Authentic.
The best word I can think of to describe John Edwards this morning. Here's a guy who's stayed awake for days, crisscrossing this state on dozens of campaign events spreading a message much more fiercely than he did in 2004: corporate greed, lobbying, unfair tax breaks, and handouts to big business must end.
Where better to show up at 8:00 AM on caucus day than the blue collar neighborhood of east Des Moines. Only blocks away from the event were towering industrial plants and warehouses. Kevin Cooper, a steelworker and supporter of John Edwards, joined fellow union members on stage behind Senator Edwards and held a sign whose simple words sow the true, core strength of Edwards' campaign?the support of union labor.

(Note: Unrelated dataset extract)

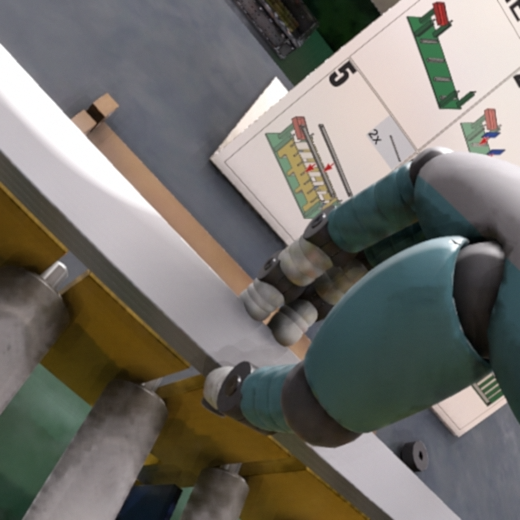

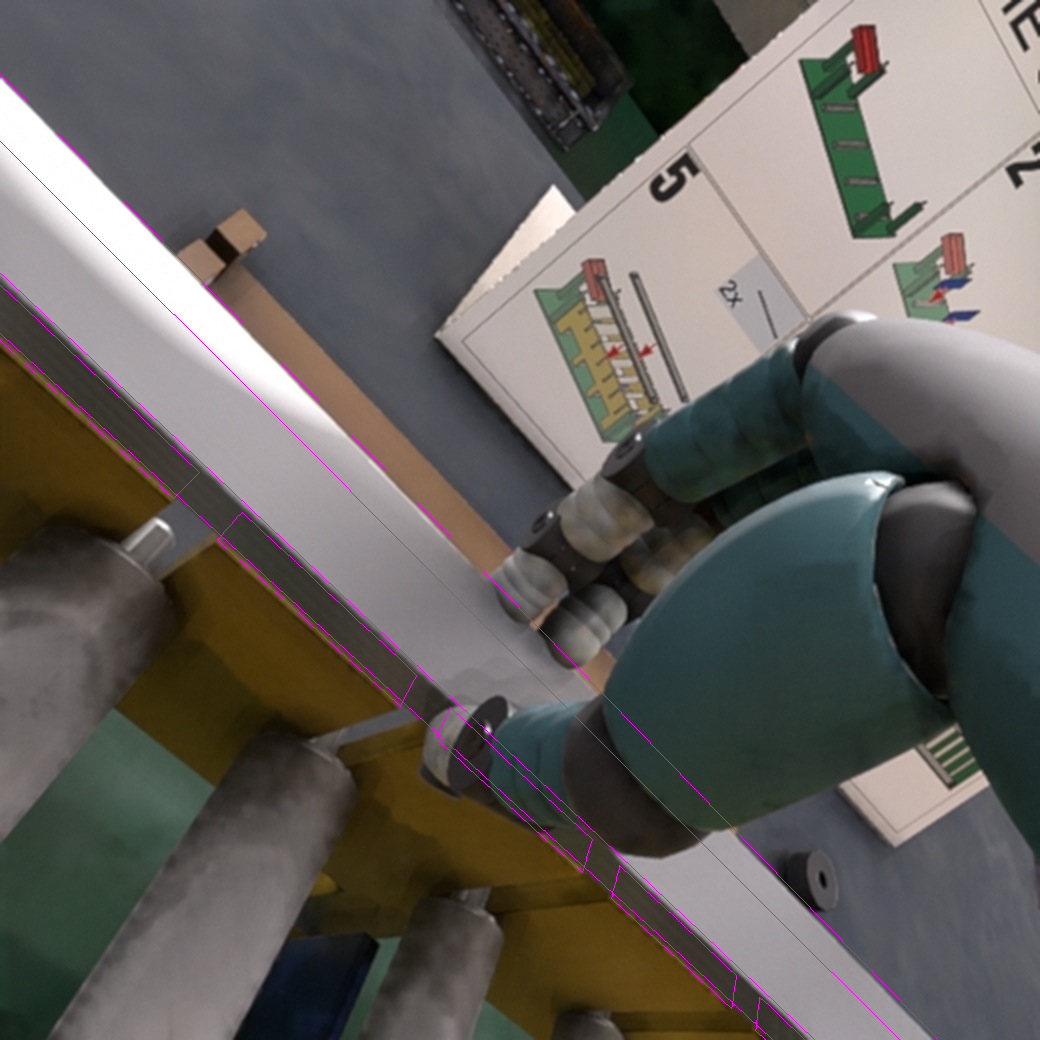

I've seen Hillary's crowds, the thousands of young supporters and families that show up for Barack Obama, and the smattering of folks that show up for Biden, Richardson, and Dodd, but John Edwards has been the only candidate that has consistently had audiences packed with union laborers and blue collar workers so often talked about in this campaign. As I drove along the winding roads that snaked between smoke stacks, stone quarries, and water treatment plants after Edwards departed I realized the candidate of choice for the working class people of America, and more specifically today in Iowa, means a great deal to me. These are people who are deeply affected when their interests are slighted by our 'corporate-American' government in Washington, and these are people who take offense when a politician doesn't follow through on a promise to help them out.

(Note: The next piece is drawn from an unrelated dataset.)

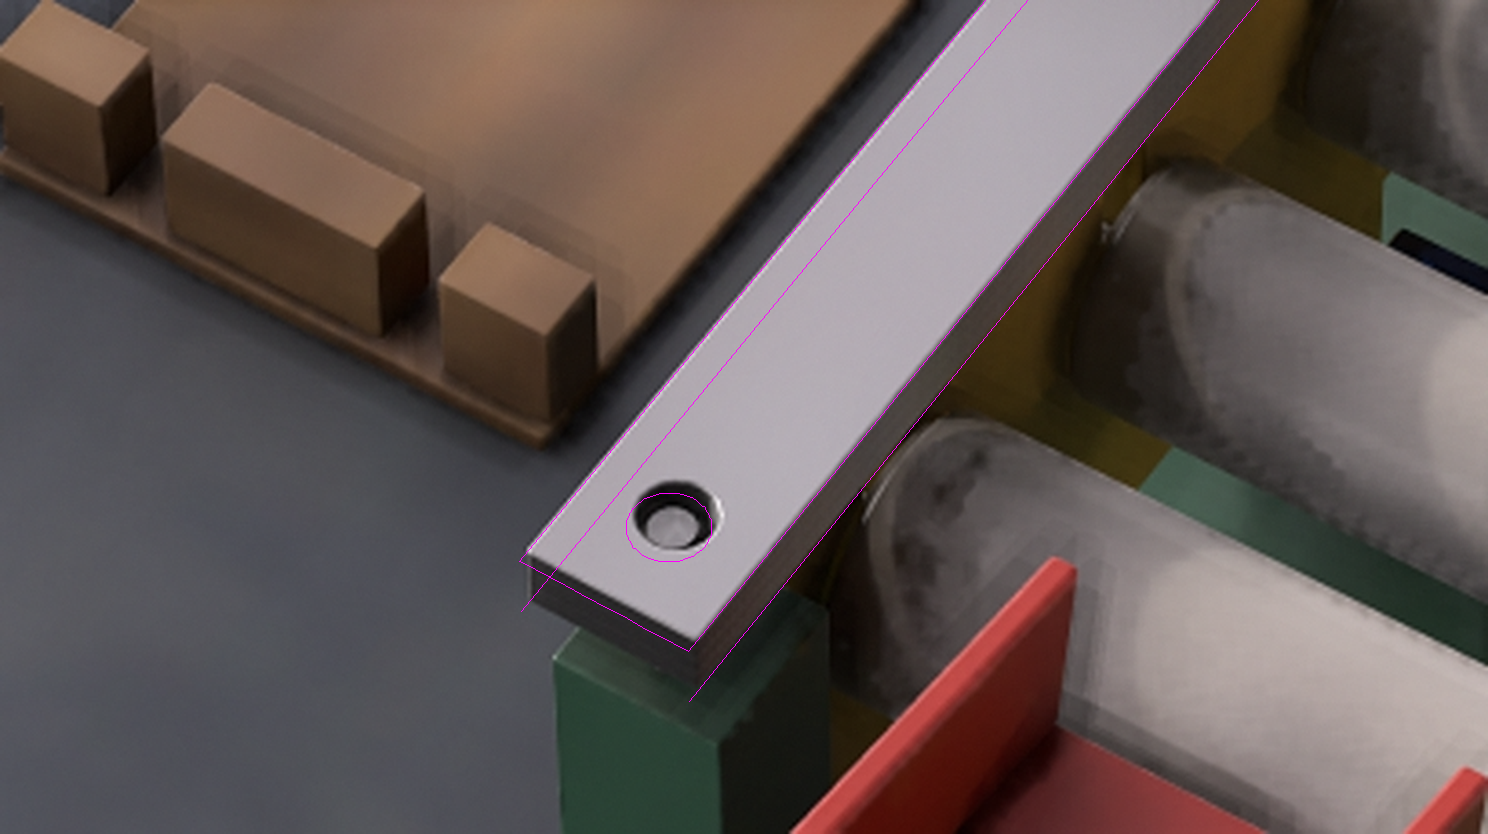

It's comforting to drive through the industrial areas of Iowa because it's here where America's heart beats. No matter how much voters in New York and Florida complain about not having an influence in selecting the presidential nominees, there's just something about Iowa on caucus day that feels right.

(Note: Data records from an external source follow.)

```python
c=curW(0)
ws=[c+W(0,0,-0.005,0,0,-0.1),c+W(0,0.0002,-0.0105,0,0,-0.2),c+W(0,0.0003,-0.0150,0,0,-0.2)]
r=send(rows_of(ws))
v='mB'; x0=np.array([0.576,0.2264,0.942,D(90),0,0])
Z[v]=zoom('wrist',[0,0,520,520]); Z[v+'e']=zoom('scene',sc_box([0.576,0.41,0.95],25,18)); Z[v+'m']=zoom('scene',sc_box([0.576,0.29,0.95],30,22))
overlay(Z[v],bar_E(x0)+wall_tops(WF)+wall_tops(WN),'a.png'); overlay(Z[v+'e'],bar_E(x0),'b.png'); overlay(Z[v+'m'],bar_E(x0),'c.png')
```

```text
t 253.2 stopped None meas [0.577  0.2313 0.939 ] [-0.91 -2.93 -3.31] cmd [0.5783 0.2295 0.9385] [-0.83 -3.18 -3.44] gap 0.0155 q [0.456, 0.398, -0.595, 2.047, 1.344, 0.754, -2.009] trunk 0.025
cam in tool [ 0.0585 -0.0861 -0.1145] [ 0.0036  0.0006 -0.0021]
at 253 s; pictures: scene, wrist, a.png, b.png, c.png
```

Edwards spoke for barely ten minutes. In and out and onwards. As soon as the Senator left, however, I was surprised that the room didn't empty. Instead, a campaign staffer took to the stage and began arranging the crowd into sections. I realized then that the hundred or so people in attendance were not just onlookers, but volunteers preparing to canvass around the city.
John Edwards comes from a family of laborers and is by far the hardest working candidate on the trail in Iowa. If his support around the state is as strong, passionate, and authentic as the handfuls of canvassers this morning in Des Moines, you better watch Edwards' results start coming in this evening.